Open zkk-web opened this issue 3 years ago • 6 comments

Hello! When the code is running, training and testing display 6 and 11 numbers respectively, such as training acc: [0.18333333 0.37 0.51333333 0.54666667 0.55333333 0.55 ] Test acc: [0.2974 0.531 0.6133 0.658 0.6636 0.664 0.67 0.6694 0.6714 0.672 0.6714] What do these numbers mean? thanks!

zkk-web avatar Jan 24 '22 03:01 zkk-web

看最后一个数,是最后累计的结果,前面是每步更新过程中的值

juliusyang97 avatar Mar 08 '22 01:03 juliusyang97

@zkk-web Hi, did you figure out what it means?

YangJae96 avatar Nov 14 '22 01:11 YangJae96

@zkk-web Hi, did you figure out what it means?

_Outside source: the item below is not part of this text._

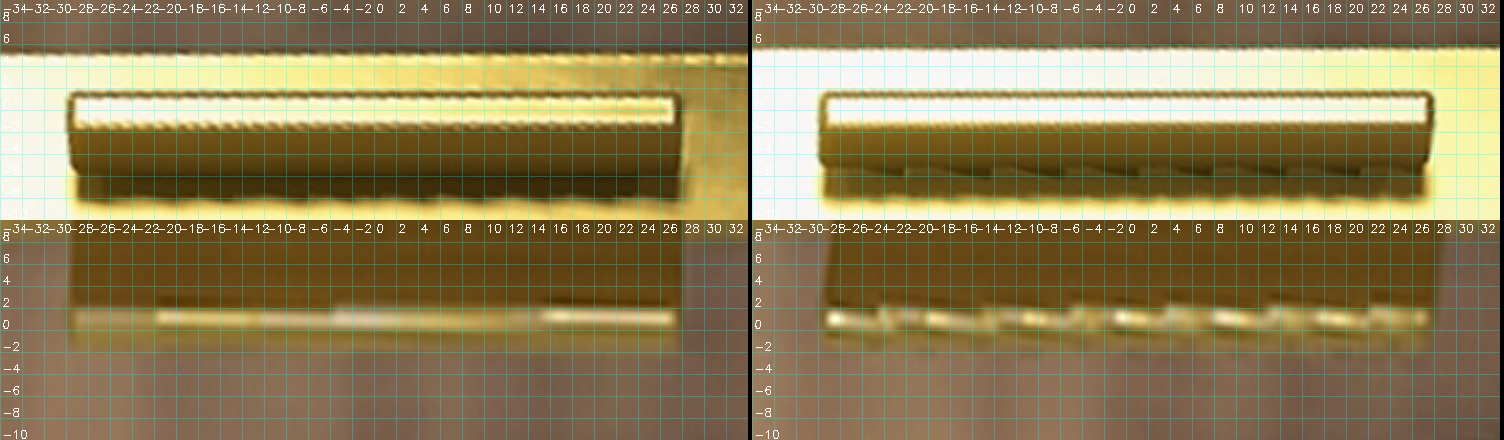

Hello, you can check the meta.py. Training acc has 6 values because task level inner update steps are 5. The acc will be calculated once for each update. The same is true for test acc。

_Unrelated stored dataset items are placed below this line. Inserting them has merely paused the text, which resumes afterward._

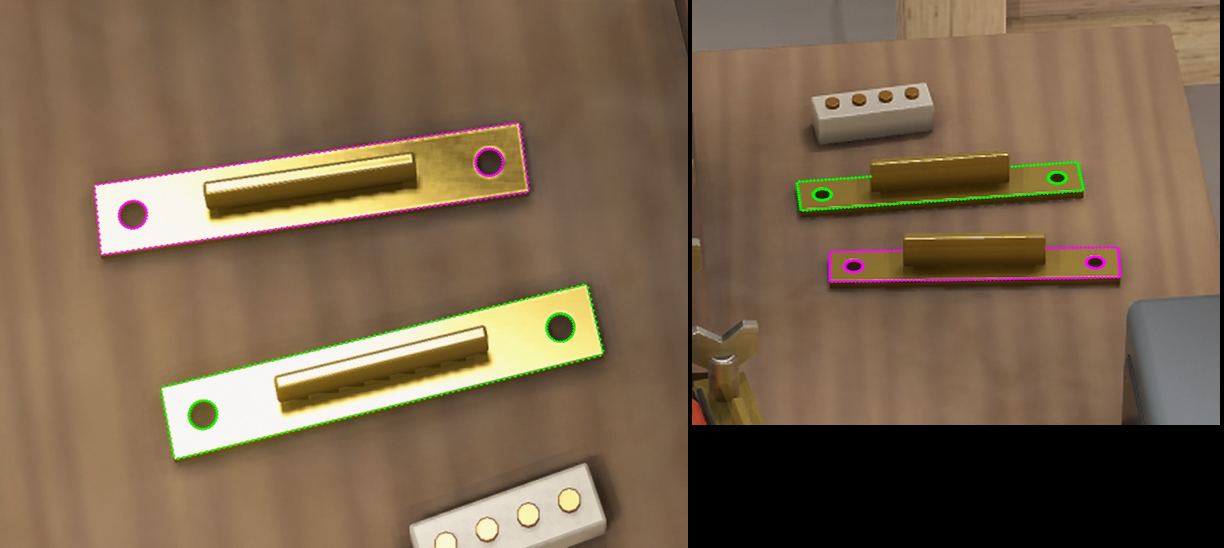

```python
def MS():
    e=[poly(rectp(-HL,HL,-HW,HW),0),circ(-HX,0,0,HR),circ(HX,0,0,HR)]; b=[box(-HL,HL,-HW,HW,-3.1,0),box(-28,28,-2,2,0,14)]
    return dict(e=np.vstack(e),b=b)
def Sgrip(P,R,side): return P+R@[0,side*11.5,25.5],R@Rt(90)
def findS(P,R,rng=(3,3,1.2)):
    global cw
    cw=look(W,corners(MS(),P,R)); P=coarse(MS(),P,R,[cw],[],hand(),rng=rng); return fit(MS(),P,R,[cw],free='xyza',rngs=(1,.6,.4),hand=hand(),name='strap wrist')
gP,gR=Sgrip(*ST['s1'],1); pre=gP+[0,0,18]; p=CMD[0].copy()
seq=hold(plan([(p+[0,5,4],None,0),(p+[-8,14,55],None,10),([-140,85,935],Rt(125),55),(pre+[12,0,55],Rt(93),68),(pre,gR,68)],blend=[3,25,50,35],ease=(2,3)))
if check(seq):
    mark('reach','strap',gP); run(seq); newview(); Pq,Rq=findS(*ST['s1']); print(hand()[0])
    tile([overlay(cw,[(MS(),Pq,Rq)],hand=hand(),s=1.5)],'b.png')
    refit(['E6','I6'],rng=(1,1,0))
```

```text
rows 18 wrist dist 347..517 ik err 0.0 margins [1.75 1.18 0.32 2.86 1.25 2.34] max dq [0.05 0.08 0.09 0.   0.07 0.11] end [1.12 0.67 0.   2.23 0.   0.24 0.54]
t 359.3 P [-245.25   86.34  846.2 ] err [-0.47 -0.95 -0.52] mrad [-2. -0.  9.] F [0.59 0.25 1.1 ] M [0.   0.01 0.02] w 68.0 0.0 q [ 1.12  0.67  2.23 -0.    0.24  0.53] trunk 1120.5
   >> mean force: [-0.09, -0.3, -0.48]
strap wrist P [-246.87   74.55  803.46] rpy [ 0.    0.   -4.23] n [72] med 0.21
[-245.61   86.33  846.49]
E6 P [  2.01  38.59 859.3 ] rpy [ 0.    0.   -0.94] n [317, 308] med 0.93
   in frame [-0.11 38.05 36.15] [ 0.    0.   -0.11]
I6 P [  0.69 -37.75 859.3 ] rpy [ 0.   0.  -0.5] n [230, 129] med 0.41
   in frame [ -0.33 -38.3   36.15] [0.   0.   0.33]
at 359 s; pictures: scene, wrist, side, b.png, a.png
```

juliusyang97 avatar Nov 14 '22 02:11 juliusyang97

@zkk-web Hi, did you figure out what it means?

Hello, you can check the meta.py. Training acc has 6 values because task level inner update steps are 5. The acc will be calculated once for each update. The same is true for test acc。

Thank for the explanation. In the original paper, the 5-way 1shot accuracy for Mini-ImageNet is 48.70.

image

But when I ran the code, the accuracy is lower than original paper.

Which value in Test acc: [0.1996 0.4207 0.4316 0.437 0.4373 0.4377 0.438 0.4382 0.438 0.4387 0.4385] should I look at to compare with the original paper?

YangJae96 avatar Nov 14 '22 02:11 YangJae96

@zkk-web Hi, did you figure out what it means?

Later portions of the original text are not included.